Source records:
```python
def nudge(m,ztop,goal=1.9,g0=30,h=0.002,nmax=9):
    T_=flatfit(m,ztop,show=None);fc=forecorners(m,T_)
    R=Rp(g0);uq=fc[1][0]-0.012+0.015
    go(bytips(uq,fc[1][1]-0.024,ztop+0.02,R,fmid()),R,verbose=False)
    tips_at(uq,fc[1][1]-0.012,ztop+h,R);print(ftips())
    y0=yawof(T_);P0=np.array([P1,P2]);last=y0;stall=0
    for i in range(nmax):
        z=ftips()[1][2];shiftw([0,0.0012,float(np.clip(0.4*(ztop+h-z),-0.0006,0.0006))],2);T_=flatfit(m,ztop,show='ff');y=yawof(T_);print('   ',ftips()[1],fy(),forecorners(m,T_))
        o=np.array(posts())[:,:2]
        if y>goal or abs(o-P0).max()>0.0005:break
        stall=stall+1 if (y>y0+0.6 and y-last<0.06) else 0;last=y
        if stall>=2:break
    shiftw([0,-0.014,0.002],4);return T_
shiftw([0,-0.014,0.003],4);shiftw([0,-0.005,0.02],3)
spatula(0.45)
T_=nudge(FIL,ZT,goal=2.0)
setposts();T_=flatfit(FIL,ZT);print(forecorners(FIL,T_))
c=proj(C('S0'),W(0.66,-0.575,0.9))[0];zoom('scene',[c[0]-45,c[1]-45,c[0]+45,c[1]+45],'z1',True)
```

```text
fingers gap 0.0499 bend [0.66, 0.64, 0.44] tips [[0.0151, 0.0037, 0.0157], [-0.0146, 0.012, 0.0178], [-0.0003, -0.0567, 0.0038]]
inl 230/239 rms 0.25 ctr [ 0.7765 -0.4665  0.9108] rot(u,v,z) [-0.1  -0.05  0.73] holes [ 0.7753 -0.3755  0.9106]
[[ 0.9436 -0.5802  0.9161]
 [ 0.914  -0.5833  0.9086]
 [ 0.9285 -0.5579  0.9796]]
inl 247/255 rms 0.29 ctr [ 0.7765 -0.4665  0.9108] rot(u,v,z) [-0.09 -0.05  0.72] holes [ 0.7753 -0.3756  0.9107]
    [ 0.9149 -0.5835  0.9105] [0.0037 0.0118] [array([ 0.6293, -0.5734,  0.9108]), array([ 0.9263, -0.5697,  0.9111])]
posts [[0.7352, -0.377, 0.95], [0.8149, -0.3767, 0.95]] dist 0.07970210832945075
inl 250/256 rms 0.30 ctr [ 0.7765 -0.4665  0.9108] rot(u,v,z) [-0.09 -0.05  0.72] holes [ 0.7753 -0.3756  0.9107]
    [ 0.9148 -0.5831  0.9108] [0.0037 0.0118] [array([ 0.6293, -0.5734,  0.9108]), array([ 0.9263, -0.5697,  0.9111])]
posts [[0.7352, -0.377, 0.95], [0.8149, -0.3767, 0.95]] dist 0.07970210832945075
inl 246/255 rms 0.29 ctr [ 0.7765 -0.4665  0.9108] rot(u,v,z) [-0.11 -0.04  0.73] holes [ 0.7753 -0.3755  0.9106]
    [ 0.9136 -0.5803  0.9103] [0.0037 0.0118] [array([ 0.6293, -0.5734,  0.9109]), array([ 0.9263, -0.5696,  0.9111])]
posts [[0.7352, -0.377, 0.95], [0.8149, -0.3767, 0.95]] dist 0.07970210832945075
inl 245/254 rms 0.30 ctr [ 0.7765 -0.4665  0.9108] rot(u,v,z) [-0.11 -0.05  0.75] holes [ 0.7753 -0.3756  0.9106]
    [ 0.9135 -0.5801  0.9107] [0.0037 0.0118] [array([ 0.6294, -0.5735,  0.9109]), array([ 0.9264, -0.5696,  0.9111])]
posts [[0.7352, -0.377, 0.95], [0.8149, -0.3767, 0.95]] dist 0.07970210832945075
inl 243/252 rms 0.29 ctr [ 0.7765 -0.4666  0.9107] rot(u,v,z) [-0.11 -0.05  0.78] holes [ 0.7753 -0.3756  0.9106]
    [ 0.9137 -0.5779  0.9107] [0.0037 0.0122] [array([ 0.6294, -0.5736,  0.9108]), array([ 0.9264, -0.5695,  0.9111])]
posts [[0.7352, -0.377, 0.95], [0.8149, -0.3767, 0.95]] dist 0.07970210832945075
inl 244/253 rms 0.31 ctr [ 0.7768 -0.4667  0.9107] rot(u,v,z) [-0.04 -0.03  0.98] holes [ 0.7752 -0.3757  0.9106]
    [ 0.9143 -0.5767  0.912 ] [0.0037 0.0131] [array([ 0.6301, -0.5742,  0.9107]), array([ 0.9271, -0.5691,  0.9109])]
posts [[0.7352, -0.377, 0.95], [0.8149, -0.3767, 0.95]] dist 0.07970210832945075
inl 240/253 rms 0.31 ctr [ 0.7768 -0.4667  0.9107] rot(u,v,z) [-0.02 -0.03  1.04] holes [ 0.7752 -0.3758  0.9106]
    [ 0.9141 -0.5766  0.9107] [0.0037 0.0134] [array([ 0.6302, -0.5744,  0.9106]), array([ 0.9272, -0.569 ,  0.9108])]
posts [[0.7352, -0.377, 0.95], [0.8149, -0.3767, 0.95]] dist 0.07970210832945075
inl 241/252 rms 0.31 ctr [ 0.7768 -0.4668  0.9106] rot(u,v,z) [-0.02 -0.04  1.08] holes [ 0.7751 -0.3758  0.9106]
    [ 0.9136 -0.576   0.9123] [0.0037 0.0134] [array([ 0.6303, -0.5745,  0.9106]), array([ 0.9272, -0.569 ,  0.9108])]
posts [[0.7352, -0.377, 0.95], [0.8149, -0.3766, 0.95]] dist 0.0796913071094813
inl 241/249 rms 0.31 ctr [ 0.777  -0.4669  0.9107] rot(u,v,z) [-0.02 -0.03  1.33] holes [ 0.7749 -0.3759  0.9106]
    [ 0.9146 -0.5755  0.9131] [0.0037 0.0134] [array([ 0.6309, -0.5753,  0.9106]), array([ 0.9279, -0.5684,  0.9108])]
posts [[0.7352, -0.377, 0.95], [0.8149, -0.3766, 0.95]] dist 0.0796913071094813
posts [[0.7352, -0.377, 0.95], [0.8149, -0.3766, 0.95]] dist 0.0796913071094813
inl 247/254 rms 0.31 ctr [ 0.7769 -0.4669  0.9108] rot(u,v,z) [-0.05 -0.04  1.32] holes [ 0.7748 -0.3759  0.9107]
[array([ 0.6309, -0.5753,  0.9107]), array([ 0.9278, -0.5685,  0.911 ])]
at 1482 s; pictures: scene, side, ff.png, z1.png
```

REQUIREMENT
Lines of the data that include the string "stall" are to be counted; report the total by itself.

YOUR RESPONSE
3